Bei dem Einkommen, das gerade mal ein paar Euro über der Pfändungsfreigrenze liegt, wird ihm keine Bank eine Kredit geben.

Die wären ja mit dem Klammersack gepudert und müssten sich im Streitfalle vorwerfen lassen, dass sie sittenwidrig gehandelt haben, da sie sich eine nicht erfüllbare Leistung, nämlich die Kreditrate, haben versprechen lassen.

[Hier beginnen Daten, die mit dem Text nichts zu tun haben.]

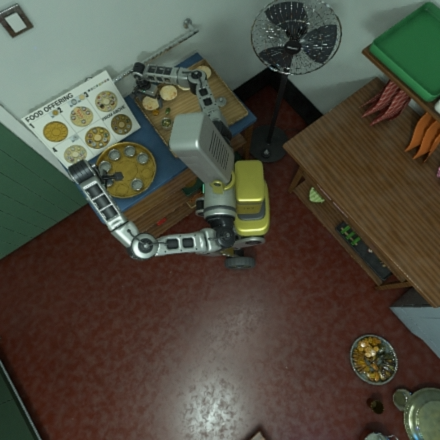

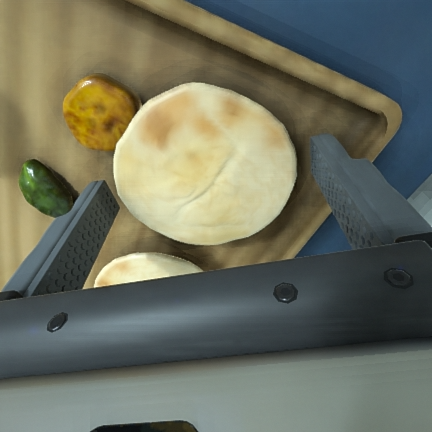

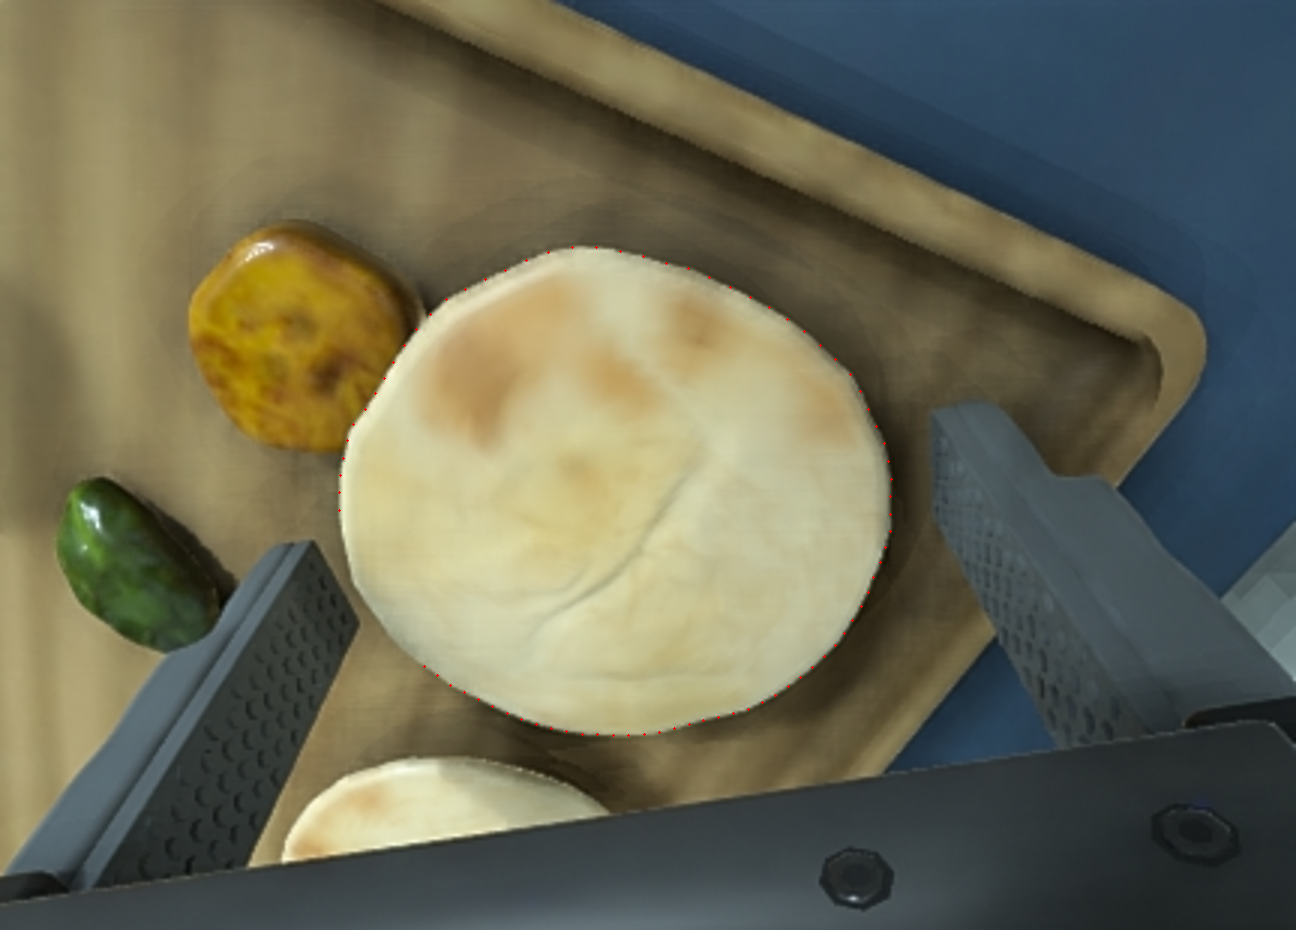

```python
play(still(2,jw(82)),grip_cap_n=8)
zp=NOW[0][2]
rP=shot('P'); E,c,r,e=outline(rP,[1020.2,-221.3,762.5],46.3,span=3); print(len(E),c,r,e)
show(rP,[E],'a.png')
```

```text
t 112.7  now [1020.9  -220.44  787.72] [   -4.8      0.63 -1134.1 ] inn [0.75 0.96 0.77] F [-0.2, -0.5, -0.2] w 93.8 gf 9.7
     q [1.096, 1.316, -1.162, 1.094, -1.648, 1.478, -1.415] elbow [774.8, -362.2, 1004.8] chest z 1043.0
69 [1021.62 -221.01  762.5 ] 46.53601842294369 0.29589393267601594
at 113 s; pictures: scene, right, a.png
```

Vor diesem Hintergrund kann ich besten Gewissens dem Rat mit dem Kredit nur abraten!!!
 
Hallo,

also bei dem Einkommen wundert es mich das du 250€ Unterhalt für dein Kind bezahlst. Wenn ich mal an die Pfändungsgrenze denke,die liegt bei 950€. Sprich du müsstest nur 100€ zahlen. Dann hättest du zumindest 150€ mehr im Monat zur Verfügung und das ist doch schon ne ganze Menge,oder etwa nicht?


sexy-hexy
 
Mit dem Kredit habe ich mir auch überlegt, um mein Konto glatt zu bekommen, aber den Kredit könnte ich ja nicht zurückzahlen. Ich würde immer wieder ins Minus gelangen.
Ins Ausland wollen wir, aber wir wollen uns nicht selbständig machen??!!
Wohngeld beantragen? Bekomme ich das, mit meinem Gehalt überhaupt? Die Wohnung, in der ich lebe, ist für meine Gegend schon sehr preiswert mit 350€.
Mit dem Kindergeld, ich bin doch über dieser Grenze von 900€, darum dachte ich, müsste ich immer die 250€ zahlen. Aber selbst wenn nicht.. Meine Ex erpresst mich damit ein wenig. Sie sagt, wenn ich das Geld nicht zahle, wird sie sich einen Anwalt nehmen und es einklagen, da sie selbst wenig Geld hat und diese 250€ benötigt. Klar, sie wird wahrscheinlich unrecht bekommen, aber der Anwalt usw. muss trotzdem erstmal bezahlt werden.. Sie meinte, wenn ich das Geld nicht gebe, bekommt sie vom Jugendamt nicht die ganzen 250€...
 
Bei Unterhalt gilt eine andere Selbstbehaltsgrenze, 890 für Erwerbstätige. Und selbst die kann vom Gericht noch nach unten gesetzt werden.


Ps: Das war der letzte Post. Tschau 🙂
 
Wenn Du nicht zu Deiner Freundin ziehen kannst, könnte Deine Freundin nicht zu Dir ziehen? Dann hättet ihr auch geringere Kosten.